DUCKWORTH: Right. It gives you a job.
* * *
DUCKWORTH: I’m Angela Duckworth.
DUBNER: I’m Stephen Dubner.
DUCKWORTH + DUBNER: And you’re listening to No Stupid Questions.
Today on the show: How do you get people to work for free, without their even knowing it?
DUCKWORTH: It’s, like, better than Tom Sawyer, really.
DUBNER: He just painted a freaking fence!
DUCKWORTH: Yeah.
Also: there are millions of academic articles published each year, but how much is this research actually benefiting us?
DUCKWORTH: Not even other scientists are reading these articles.
DUBNER: And not even scientist’s mothers.
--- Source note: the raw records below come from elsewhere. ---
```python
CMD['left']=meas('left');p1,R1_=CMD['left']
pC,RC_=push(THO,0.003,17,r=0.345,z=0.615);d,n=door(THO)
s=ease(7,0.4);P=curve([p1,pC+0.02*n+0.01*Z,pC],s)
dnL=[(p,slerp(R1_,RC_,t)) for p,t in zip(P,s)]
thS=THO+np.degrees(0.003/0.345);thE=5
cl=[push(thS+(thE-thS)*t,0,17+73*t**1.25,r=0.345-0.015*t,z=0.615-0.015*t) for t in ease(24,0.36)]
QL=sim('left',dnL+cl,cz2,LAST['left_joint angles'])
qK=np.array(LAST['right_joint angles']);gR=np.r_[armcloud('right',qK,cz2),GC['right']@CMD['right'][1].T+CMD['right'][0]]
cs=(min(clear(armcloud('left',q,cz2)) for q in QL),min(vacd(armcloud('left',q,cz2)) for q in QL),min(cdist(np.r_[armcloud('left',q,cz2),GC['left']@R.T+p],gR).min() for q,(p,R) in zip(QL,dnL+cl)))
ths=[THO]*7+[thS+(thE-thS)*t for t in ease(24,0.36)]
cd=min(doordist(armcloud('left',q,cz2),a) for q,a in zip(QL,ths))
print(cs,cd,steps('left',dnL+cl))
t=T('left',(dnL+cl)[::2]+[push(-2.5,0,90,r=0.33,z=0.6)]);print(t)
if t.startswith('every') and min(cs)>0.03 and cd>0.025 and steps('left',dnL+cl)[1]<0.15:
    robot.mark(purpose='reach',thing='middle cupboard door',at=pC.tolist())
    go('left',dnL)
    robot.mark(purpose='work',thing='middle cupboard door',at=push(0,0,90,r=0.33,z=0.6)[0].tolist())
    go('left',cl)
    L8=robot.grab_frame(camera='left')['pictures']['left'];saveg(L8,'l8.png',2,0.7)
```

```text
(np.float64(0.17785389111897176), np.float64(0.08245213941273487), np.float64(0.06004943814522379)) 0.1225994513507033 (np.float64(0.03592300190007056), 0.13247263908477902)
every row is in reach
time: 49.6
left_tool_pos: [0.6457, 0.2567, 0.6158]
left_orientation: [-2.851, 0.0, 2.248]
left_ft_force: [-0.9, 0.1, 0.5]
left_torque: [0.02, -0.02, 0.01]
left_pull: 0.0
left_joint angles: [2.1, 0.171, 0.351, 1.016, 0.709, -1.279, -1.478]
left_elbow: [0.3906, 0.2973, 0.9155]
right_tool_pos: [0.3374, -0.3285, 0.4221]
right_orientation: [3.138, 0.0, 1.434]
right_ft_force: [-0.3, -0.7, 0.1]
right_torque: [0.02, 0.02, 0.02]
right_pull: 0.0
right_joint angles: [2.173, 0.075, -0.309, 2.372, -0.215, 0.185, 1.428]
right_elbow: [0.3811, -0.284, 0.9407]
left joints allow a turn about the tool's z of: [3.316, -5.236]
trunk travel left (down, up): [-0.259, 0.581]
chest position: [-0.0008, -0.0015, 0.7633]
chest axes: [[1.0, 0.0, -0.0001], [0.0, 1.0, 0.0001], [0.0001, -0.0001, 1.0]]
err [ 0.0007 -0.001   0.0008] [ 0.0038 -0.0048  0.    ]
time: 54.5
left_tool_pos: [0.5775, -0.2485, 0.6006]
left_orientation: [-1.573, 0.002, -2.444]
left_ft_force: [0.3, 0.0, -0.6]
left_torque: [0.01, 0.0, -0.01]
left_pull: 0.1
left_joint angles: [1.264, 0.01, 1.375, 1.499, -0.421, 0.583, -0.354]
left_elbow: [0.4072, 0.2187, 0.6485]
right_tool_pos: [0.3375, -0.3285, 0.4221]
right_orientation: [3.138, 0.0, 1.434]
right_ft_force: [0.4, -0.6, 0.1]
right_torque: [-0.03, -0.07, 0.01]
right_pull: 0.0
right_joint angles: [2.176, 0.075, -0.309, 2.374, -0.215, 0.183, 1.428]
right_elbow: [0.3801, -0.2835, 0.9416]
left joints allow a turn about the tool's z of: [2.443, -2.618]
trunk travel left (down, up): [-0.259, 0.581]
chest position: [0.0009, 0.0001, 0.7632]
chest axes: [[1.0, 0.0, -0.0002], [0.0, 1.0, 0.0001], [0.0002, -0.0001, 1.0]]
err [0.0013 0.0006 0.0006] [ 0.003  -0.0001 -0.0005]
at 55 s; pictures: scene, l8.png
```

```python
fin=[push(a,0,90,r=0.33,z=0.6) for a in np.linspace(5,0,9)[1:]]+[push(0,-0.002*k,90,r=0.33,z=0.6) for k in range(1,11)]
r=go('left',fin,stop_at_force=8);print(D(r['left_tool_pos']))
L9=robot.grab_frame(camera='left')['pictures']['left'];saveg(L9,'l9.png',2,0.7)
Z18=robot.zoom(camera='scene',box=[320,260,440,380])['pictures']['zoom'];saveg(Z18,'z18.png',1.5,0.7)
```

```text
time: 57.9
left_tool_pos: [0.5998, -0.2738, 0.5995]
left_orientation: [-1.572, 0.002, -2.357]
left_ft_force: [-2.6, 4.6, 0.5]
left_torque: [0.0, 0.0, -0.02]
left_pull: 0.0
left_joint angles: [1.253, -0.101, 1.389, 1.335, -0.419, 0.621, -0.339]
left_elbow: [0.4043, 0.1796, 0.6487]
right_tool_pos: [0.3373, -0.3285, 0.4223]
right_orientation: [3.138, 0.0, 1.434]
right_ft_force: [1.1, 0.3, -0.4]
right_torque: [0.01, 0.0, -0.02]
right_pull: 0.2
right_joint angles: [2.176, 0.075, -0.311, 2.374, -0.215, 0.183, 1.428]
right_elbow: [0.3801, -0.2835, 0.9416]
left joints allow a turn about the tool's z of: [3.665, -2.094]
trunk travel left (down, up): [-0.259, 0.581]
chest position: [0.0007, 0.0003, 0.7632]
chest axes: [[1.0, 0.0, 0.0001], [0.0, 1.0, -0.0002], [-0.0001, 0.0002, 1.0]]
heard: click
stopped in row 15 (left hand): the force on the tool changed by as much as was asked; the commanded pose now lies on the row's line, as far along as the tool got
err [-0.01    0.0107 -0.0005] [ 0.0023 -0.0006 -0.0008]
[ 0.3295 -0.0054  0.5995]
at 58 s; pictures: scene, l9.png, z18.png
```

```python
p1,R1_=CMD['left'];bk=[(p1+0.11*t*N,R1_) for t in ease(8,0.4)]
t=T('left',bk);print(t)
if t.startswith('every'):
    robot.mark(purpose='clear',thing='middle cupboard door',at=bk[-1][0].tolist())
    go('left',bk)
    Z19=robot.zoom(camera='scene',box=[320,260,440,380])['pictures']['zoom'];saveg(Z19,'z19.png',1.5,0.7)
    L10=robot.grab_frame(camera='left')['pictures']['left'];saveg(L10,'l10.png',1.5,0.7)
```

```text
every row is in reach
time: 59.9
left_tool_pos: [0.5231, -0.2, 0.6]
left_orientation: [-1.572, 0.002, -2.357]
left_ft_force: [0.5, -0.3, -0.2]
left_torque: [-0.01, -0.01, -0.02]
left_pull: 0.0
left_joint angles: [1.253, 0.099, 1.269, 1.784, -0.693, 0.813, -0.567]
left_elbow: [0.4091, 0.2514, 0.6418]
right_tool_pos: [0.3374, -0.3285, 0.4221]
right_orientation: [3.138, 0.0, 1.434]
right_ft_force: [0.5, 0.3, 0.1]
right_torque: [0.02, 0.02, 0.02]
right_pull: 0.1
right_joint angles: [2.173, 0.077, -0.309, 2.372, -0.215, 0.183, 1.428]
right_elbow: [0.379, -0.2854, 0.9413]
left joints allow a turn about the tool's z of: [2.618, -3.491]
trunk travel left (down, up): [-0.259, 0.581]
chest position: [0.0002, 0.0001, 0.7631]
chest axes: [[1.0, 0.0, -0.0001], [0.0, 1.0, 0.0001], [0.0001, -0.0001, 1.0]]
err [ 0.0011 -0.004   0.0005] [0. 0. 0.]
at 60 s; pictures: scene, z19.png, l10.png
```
DUCKWORTH: Very likely not.
* * *
Stephen J. DUBNER: Angela.
Angela DUCKWORTH: Stephen.
DUBNER: Nice to see you.
DUCKWORTH: It is great to see you.
DUBNER: Special occasion today.
DUCKWORTH: Very special, I think.
DUBNER: Our first ever guest on No Stupid Questions. And I think he may be a remarkable guest.
DUCKWORTH: I think he’s absolutely a remarkable guest.
DUBNER: But we should probably lower the expectations. I think he’ll be an okay guest.
DUCKWORTH: He’s fine.
Luis VON AHN: Great, guys. Great.
DUCKWORTH: So Luis Von Ahn is probably best known for being the creator of Duolingo, the popular app for learning foreign languages.
VON AHN: Hi.
DUBNER: Luis, welcome. Could you give us the 60-second version of your entire life?
VON AHN: I am currently the C.E.O. of a company called Duolingo. We teach languages. I was born and grew up in Guatemala. Came to the U.S. for college. I was a professor of computer science at Carnegie Mellon University. And something else that I did that became pretty popular is these distorted characters that you have to type all over the Internet to prove that you’re human. It’s called a CAPTCHA.
DUBNER: And it stands for something clever.
VON AHN: It’s an acronym. Yes. It’s Completely Automated Public Turing Test to Tell Computers and Humans Apart. It’s a mouthful.
DUBNER: And this was to get the other end of a computer to prove that you were a human and not another computer.
VON AHN: That’s correct. For example, to prevent people from buying all of the tickets for a concert on Ticketmaster.
DUBNER: That didn’t work very well, because they still do.
VON AHN: They do. But it prevents other things. For example, it prevents things like people from writing programs to obtain millions of free email accounts.
DUBNER: Luis Von Ahn, I have a question for you now. And it goes like this. What do Luis Von Ahn and Tom Sawyer have in common?
VON AHN: I’m going to guess. It probably has to do with tricking somebody to paint a fence.
DUBNER: I was not going to use the word “trick.” I was trying to use the word “entice.” So you remember the Tom Sawyer story?
VON AHN: You know, I actually don’t remember it super well.
DUBNER: Angela, do you remember the Tom Sawyer story?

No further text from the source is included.